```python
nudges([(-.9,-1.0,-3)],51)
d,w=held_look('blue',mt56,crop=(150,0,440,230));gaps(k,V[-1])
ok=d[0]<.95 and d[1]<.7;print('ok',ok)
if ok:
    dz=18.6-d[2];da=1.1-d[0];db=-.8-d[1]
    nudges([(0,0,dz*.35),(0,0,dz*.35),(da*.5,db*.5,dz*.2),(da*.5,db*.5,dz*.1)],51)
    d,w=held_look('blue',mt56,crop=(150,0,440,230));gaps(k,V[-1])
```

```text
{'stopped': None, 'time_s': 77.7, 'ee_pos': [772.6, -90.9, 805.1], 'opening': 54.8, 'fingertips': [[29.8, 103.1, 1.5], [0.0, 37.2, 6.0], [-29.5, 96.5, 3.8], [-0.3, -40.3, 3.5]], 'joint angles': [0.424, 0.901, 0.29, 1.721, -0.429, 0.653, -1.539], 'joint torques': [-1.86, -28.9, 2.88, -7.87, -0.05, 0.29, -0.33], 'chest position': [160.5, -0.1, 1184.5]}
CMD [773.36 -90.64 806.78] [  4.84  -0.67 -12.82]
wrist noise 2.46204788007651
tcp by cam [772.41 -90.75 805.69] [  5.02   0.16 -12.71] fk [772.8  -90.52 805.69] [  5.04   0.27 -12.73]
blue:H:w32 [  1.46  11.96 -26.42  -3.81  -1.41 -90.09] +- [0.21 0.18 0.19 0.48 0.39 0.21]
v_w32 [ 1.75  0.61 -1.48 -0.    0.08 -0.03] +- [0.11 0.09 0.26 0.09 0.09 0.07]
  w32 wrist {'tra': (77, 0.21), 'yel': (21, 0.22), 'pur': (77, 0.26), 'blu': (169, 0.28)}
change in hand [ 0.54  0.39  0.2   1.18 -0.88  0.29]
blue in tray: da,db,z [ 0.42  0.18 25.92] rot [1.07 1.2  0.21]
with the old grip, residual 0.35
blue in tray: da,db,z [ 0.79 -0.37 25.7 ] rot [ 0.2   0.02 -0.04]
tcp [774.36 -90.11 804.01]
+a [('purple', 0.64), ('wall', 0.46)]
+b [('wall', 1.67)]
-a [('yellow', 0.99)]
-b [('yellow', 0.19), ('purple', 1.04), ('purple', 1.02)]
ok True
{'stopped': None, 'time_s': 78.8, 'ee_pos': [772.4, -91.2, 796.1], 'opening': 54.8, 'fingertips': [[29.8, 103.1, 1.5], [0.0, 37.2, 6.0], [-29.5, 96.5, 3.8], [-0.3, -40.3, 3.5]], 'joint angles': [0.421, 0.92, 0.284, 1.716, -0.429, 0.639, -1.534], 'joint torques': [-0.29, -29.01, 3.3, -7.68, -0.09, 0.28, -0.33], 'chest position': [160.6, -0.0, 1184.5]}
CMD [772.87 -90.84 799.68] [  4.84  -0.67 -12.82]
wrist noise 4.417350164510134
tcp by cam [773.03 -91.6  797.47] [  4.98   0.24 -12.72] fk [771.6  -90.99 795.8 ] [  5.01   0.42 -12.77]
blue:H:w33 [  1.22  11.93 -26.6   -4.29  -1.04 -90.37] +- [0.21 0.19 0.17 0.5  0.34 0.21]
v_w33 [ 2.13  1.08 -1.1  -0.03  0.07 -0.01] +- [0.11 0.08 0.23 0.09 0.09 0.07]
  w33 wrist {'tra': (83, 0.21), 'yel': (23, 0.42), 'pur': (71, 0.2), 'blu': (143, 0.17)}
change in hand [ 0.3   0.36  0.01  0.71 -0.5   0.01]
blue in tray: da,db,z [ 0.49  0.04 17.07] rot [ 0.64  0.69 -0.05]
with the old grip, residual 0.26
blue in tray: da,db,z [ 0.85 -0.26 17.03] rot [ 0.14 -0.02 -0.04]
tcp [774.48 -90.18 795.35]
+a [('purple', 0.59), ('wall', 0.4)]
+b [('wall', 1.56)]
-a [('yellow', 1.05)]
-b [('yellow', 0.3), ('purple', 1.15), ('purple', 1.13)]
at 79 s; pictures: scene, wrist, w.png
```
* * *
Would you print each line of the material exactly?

```python
nudges([(-.9,-1.0,-3)],51)
d,w=held_look('blue',mt56,crop=(150,0,440,230));gaps(k,V[-1])
ok=d[0]<.95 and d[1]<.7;print('ok',ok)
if ok:
    dz=18.6-d[2];da=1.1-d[0];db=-.8-d[1]
    nudges([(0,0,dz*.35),(0,0,dz*.35),(da*.5,db*.5,dz*.2),(da*.5,db*.5,dz*.1)],51)
    d,w=held_look('blue',mt56,crop=(150,0,440,230));gaps(k,V[-1])
```

```text
{'stopped': None, 'time_s': 77.7, 'ee_pos': [772.6, -90.9, 805.1], 'opening': 54.8, 'fingertips': [[29.8, 103.1, 1.5], [0.0, 37.2, 6.0], [-29.5, 96.5, 3.8], [-0.3, -40.3, 3.5]], 'joint angles': [0.424, 0.901, 0.29, 1.721, -0.429, 0.653, -1.539], 'joint torques': [-1.86, -28.9, 2.88, -7.87, -0.05, 0.29, -0.33], 'chest position': [160.5, -0.1, 1184.5]}
CMD [773.36 -90.64 806.78] [  4.84  -0.67 -12.82]
wrist noise 2.46204788007651
tcp by cam [772.41 -90.75 805.69] [  5.02   0.16 -12.71] fk [772.8  -90.52 805.69] [  5.04   0.27 -12.73]
blue:H:w32 [  1.46  11.96 -26.42  -3.81  -1.41 -90.09] +- [0.21 0.18 0.19 0.48 0.39 0.21]
v_w32 [ 1.75  0.61 -1.48 -0.    0.08 -0.03] +- [0.11 0.09 0.26 0.09 0.09 0.07]
  w32 wrist {'tra': (77, 0.21), 'yel': (21, 0.22), 'pur': (77, 0.26), 'blu': (169, 0.28)}
change in hand [ 0.54  0.39  0.2   1.18 -0.88  0.29]
blue in tray: da,db,z [ 0.42  0.18 25.92] rot [1.07 1.2  0.21]
with the old grip, residual 0.35
blue in tray: da,db,z [ 0.79 -0.37 25.7 ] rot [ 0.2   0.02 -0.04]
tcp [774.36 -90.11 804.01]
+a [('purple', 0.64), ('wall', 0.46)]
+b [('wall', 1.67)]
-a [('yellow', 0.99)]
-b [('yellow', 0.19), ('purple', 1.04), ('purple', 1.02)]
ok True
{'stopped': None, 'time_s': 78.8, 'ee_pos': [772.4, -91.2, 796.1], 'opening': 54.8, 'fingertips': [[29.8, 103.1, 1.5], [0.0, 37.2, 6.0], [-29.5, 96.5, 3.8], [-0.3, -40.3, 3.5]], 'joint angles': [0.421, 0.92, 0.284, 1.716, -0.429, 0.639, -1.534], 'joint torques': [-0.29, -29.01, 3.3, -7.68, -0.09, 0.28, -0.33], 'chest position': [160.6, -0.0, 1184.5]}
CMD [772.87 -90.84 799.68] [  4.84  -0.67 -12.82]
wrist noise 4.417350164510134
tcp by cam [773.03 -91.6  797.47] [  4.98   0.24 -12.72] fk [771.6  -90.99 795.8 ] [  5.01   0.42 -12.77]
blue:H:w33 [  1.22  11.93 -26.6   -4.29  -1.04 -90.37] +- [0.21 0.19 0.17 0.5  0.34 0.21]
v_w33 [ 2.13  1.08 -1.1  -0.03  0.07 -0.01] +- [0.11 0.08 0.23 0.09 0.09 0.07]
  w33 wrist {'tra': (83, 0.21), 'yel': (23, 0.42), 'pur': (71, 0.2), 'blu': (143, 0.17)}
change in hand [ 0.3   0.36  0.01  0.71 -0.5   0.01]
blue in tray: da,db,z [ 0.49  0.04 17.07] rot [ 0.64  0.69 -0.05]
with the old grip, residual 0.26
blue in tray: da,db,z [ 0.85 -0.26 17.03] rot [ 0.14 -0.02 -0.04]
tcp [774.48 -90.18 795.35]
+a [('purple', 0.59), ('wall', 0.4)]
+b [('wall', 1.56)]
-a [('yellow', 1.05)]
-b [('yellow', 0.3), ('purple', 1.15), ('purple', 1.13)]
at 79 s; pictures: scene, wrist, w.png
```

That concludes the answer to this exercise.